Более всего художник любил, как видно, писать пруды в их живописном обрамлении. Он запечатлел аккуратные дорожки, подстриженные кусты, густые опушки и поэтические полянки, склонившиеся над «лоном вод» задумчивые ракиты, тут и там – одинокие могучие дубы и непременно фигурирующие на всех листах, где пруды, – лодочки и даже мачтовые суденышки, боты с тентами, гребцы и катающиеся декольтированные дамы и кавалеры в цилиндрах. По аллеям чинно прогуливаются матери с детьми, парочки – мужчины осторожно ведут своих дам под руку или учтиво раскланиваются, расшаркиваясь и церемонно приподнимая шляпу.

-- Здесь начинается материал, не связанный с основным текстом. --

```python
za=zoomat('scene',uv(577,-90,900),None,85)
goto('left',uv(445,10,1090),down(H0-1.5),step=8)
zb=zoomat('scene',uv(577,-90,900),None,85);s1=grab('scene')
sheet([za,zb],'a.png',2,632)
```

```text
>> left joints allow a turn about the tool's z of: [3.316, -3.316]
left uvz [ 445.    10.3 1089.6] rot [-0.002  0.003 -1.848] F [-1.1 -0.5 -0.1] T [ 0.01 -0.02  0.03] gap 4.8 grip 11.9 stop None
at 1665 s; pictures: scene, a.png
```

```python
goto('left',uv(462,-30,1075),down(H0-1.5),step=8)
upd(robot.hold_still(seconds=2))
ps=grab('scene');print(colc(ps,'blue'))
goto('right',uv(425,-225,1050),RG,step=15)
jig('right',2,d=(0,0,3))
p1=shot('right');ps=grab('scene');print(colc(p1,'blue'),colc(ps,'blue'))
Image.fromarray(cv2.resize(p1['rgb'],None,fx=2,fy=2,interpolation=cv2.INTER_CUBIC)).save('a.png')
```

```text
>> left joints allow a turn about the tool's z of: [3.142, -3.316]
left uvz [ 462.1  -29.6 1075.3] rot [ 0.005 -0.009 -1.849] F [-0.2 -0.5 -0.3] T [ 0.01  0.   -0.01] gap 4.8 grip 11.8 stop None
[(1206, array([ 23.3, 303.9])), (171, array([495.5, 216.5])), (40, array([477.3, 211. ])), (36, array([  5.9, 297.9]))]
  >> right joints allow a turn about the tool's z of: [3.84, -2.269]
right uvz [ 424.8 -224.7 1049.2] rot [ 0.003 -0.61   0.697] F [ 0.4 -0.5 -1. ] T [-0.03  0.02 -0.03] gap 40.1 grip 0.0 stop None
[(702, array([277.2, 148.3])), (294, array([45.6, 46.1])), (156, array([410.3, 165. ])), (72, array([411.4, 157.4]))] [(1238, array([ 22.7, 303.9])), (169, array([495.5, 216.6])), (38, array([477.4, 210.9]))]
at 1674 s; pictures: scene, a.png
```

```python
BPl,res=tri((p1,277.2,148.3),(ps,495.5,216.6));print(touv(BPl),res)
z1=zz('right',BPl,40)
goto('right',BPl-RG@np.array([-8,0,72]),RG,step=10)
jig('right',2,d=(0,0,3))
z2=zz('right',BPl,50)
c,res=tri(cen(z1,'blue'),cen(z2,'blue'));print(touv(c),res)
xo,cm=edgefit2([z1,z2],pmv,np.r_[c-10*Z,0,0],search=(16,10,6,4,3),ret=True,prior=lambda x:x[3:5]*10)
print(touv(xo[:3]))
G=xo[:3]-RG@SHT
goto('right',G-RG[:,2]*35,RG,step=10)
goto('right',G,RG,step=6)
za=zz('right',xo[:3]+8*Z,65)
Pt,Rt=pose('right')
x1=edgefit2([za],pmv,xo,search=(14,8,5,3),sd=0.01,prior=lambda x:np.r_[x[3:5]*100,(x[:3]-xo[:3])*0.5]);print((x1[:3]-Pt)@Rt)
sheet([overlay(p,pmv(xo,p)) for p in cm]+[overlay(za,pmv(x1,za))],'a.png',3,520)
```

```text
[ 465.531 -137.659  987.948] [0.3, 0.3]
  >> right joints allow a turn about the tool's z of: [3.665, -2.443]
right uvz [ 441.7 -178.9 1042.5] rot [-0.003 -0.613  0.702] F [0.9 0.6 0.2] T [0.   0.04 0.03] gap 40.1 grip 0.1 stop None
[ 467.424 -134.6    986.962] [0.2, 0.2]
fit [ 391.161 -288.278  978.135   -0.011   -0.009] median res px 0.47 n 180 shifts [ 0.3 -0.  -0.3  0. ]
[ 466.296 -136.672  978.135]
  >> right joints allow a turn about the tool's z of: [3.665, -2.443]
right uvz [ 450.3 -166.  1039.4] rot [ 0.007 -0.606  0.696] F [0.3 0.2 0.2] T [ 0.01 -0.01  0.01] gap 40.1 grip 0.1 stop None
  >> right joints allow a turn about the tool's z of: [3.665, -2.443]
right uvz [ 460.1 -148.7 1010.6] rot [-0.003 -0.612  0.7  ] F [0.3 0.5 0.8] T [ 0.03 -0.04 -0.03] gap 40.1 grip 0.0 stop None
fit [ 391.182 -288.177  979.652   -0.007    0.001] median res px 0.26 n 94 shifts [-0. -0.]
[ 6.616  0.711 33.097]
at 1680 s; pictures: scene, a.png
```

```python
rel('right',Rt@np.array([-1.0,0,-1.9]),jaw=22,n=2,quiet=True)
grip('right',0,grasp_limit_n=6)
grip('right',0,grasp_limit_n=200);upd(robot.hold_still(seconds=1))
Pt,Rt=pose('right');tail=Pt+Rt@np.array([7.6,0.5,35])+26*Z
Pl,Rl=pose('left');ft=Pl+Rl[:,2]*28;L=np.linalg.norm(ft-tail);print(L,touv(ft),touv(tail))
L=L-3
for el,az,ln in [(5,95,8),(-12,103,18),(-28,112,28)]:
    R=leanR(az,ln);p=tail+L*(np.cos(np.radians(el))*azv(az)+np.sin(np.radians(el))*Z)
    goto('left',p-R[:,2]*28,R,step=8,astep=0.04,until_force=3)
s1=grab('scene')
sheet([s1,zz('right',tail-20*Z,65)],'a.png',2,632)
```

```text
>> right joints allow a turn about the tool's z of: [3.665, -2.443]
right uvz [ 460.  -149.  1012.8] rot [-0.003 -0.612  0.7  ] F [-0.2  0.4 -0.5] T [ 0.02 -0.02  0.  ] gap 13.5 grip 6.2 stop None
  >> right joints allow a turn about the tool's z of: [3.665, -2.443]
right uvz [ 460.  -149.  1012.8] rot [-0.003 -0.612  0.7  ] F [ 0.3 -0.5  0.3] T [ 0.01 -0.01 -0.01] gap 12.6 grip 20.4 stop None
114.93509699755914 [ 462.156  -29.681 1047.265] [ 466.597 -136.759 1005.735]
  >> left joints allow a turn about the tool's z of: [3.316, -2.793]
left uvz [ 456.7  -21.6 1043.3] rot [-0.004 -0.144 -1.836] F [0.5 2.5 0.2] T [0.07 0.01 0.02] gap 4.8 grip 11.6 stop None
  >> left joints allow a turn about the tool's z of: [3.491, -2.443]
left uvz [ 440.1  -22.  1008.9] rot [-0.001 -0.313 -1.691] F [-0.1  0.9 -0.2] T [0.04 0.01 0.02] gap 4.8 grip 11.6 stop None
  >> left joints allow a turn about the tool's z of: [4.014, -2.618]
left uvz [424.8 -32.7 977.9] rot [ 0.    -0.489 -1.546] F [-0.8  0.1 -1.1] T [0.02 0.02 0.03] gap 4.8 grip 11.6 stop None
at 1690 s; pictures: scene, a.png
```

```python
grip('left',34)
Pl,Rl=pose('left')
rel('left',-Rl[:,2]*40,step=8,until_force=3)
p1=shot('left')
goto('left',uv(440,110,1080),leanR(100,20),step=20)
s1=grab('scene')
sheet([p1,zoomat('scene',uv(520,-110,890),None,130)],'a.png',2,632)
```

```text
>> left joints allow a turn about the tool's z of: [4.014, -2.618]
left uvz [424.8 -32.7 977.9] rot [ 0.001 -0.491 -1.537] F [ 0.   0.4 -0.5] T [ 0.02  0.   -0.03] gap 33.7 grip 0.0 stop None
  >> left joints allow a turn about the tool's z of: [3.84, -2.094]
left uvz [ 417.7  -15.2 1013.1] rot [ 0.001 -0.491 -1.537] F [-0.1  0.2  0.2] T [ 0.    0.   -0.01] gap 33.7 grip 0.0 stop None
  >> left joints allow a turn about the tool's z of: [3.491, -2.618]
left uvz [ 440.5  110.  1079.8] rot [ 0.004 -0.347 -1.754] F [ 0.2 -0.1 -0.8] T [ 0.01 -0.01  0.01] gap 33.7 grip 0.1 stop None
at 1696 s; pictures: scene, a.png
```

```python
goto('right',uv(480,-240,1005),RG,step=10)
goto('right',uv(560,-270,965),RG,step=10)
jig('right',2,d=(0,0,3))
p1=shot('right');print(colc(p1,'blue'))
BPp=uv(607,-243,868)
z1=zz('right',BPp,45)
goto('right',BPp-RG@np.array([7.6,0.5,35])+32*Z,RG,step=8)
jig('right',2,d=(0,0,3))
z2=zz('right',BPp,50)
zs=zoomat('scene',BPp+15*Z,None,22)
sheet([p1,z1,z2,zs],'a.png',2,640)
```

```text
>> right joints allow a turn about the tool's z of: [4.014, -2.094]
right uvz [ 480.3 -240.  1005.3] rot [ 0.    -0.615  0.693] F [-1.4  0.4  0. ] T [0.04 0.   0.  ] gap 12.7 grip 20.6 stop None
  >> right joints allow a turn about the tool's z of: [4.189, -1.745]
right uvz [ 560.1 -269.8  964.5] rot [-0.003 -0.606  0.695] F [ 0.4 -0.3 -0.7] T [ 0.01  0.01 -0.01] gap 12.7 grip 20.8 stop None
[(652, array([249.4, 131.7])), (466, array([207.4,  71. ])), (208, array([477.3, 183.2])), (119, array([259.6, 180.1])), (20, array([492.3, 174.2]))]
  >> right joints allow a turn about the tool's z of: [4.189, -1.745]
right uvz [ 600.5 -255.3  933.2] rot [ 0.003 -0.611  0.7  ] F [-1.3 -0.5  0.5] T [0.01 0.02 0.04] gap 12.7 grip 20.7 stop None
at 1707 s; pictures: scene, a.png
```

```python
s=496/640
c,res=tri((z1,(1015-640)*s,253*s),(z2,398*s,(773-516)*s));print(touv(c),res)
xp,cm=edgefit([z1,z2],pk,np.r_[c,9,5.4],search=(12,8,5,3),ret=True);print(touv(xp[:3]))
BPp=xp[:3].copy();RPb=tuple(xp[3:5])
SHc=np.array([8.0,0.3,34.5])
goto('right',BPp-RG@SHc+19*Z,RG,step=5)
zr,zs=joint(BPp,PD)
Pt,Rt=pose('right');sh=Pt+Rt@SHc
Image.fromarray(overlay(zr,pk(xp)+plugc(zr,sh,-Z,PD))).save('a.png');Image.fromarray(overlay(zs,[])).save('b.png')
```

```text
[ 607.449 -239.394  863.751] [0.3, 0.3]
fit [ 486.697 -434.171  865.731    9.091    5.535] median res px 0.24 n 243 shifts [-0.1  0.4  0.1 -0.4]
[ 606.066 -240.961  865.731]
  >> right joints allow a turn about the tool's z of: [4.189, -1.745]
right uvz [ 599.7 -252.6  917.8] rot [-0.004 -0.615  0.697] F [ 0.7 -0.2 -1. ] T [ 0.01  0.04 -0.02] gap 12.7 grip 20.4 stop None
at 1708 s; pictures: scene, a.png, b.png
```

Тут же собачки, домашняя птица, в стороне пасутся овечки и даже устрашающе рогатые коровы, опершийся на палку пастушонок любуется подплывшими к берегу лебедями – все как на классической пасторальной картине! На нескольких листах видим художников с мольбертами. Князь, несомненно, приглашал живописцев, чтобы запечатлеть на холсте красоты своей резиденции, и сам автор эстампов, таким образом, увековечивал себя или своих собратьев за работой.